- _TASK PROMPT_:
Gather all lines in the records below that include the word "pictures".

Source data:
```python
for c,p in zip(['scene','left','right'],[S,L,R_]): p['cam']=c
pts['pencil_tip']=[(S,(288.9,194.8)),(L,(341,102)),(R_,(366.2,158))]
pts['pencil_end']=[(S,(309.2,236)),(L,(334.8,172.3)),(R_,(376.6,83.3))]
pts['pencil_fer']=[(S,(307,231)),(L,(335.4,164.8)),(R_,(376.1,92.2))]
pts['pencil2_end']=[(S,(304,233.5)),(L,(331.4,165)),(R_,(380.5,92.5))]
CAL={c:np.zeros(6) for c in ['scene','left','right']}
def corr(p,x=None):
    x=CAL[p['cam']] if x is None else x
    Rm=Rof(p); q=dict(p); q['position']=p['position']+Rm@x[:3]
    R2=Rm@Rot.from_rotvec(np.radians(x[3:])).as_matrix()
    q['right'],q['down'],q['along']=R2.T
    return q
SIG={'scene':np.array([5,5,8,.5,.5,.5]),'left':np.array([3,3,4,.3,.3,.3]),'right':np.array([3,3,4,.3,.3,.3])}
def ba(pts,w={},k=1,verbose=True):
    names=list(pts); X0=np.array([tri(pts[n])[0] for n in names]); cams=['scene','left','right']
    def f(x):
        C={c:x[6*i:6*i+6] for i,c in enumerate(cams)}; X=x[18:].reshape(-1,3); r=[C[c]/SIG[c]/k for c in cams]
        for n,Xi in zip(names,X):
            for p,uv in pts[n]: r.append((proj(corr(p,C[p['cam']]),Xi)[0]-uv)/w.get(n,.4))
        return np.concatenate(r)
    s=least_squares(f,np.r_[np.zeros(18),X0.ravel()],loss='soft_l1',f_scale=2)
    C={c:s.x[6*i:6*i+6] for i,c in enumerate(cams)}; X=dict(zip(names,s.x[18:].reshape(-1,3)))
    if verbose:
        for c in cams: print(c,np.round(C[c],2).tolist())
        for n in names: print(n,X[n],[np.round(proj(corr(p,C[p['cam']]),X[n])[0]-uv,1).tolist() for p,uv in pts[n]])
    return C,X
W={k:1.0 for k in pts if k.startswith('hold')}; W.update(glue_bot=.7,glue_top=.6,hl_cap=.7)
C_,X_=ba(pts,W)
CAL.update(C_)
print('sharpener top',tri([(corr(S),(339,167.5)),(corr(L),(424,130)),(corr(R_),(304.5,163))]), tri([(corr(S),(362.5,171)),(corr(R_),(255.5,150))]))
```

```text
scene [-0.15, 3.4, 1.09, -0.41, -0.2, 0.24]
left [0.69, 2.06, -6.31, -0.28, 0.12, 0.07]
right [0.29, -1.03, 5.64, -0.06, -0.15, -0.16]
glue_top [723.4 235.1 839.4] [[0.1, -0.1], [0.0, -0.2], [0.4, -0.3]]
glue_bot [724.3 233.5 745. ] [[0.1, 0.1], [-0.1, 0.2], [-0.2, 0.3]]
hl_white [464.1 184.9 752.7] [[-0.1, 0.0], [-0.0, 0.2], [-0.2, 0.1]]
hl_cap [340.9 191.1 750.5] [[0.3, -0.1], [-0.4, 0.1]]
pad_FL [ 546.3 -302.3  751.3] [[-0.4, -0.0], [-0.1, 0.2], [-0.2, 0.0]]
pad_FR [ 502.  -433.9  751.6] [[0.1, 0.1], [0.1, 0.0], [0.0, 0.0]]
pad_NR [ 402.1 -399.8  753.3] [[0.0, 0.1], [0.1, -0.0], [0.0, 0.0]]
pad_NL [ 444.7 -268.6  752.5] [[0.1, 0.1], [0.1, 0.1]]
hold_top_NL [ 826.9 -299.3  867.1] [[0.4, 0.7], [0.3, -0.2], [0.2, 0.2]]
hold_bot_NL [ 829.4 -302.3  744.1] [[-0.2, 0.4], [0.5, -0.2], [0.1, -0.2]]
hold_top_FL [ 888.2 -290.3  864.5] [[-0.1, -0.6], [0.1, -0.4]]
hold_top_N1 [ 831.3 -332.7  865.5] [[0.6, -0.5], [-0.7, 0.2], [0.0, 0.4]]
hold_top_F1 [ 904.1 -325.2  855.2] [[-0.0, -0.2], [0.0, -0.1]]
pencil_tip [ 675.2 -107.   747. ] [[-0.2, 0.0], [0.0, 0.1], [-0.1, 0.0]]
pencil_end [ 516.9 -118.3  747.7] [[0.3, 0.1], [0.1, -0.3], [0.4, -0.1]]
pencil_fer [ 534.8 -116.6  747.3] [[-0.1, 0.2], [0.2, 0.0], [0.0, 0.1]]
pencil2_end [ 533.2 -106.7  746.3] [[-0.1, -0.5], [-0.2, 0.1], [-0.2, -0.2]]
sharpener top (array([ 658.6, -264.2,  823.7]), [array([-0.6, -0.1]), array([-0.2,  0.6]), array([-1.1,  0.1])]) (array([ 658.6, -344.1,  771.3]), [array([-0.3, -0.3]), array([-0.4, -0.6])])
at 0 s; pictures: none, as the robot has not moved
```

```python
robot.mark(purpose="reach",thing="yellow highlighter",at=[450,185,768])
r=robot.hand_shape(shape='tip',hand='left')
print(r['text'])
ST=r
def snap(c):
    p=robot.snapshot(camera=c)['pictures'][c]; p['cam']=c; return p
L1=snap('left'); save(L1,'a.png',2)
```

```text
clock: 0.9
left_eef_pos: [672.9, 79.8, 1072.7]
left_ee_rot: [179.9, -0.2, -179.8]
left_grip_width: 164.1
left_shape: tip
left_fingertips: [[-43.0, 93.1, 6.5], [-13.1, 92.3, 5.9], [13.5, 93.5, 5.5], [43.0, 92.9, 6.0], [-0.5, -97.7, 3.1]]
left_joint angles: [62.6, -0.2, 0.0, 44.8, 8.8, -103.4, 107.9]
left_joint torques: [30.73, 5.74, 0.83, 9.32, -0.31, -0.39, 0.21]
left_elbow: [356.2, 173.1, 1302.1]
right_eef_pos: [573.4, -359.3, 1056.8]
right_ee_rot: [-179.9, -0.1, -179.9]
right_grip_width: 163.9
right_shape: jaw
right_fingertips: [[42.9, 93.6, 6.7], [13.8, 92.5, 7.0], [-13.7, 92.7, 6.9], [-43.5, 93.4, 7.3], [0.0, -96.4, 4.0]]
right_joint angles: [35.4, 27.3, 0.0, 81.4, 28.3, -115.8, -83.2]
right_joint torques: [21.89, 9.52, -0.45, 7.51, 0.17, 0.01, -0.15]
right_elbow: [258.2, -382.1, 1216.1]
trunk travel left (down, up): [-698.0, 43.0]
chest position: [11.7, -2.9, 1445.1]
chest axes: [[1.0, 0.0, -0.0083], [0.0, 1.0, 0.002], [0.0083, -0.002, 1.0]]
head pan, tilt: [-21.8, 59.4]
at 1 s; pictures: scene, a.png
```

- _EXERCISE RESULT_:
at 0 s; pictures: none, as the robot has not moved
    p=robot.snapshot(camera=c)['pictures'][c]; p['cam']=c; return p
at 1 s; pictures: scene, a.png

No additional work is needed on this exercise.